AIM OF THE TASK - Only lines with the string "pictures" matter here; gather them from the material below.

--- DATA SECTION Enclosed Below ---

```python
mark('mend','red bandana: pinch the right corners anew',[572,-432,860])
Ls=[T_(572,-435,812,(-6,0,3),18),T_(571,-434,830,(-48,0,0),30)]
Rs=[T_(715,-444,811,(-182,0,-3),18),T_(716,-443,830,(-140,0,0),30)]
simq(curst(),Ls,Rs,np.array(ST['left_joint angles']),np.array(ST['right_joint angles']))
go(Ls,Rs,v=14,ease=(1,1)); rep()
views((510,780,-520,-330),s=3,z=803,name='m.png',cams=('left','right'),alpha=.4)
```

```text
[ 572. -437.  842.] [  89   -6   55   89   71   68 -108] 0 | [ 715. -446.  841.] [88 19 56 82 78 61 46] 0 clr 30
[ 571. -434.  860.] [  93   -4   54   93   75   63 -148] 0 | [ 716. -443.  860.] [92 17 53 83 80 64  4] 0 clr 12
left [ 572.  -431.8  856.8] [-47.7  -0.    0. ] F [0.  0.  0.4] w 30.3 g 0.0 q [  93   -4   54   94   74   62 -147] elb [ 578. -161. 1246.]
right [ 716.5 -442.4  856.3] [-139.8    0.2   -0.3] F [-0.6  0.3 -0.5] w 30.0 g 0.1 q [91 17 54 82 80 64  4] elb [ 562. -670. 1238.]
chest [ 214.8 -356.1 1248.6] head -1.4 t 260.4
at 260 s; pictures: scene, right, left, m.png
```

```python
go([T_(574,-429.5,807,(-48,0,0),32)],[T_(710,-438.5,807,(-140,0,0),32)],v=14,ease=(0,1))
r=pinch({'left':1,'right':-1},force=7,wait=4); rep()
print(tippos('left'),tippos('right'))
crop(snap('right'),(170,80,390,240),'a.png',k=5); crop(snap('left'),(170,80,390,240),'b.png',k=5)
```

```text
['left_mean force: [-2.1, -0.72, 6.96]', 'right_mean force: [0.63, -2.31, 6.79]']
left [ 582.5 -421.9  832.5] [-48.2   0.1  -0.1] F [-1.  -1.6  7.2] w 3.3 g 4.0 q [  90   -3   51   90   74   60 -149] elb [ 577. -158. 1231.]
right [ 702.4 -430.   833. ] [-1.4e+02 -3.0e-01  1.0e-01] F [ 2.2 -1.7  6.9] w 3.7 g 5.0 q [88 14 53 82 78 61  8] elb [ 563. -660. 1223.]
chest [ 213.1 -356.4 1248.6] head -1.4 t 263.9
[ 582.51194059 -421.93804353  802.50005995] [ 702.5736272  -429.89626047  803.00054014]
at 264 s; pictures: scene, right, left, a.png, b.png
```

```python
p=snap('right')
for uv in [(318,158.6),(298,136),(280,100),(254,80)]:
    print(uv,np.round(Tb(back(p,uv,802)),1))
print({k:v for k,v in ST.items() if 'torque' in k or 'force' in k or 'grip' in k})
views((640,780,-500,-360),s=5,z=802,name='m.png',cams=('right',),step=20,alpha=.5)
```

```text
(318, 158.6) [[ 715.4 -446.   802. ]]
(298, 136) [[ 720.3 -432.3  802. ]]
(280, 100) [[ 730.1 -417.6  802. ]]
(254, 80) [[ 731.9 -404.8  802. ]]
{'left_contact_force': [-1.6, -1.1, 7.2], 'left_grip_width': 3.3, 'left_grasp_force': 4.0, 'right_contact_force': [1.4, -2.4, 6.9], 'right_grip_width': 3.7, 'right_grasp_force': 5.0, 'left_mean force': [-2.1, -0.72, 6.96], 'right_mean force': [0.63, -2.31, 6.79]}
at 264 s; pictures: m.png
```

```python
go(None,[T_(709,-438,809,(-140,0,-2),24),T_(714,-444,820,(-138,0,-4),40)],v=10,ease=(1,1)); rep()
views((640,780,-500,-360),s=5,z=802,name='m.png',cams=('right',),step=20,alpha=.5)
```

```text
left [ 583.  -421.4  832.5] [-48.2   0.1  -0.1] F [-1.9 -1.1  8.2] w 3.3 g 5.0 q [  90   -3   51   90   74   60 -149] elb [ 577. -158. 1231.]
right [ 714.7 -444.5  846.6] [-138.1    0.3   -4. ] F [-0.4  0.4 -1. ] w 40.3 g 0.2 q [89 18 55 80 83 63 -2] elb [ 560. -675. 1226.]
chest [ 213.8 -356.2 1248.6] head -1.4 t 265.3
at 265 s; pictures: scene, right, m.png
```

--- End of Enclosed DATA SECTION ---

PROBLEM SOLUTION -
at 260 s; pictures: scene, right, left, m.png
at 264 s; pictures: scene, right, left, a.png, b.png
at 264 s; pictures: m.png
at 265 s; pictures: scene, right, m.png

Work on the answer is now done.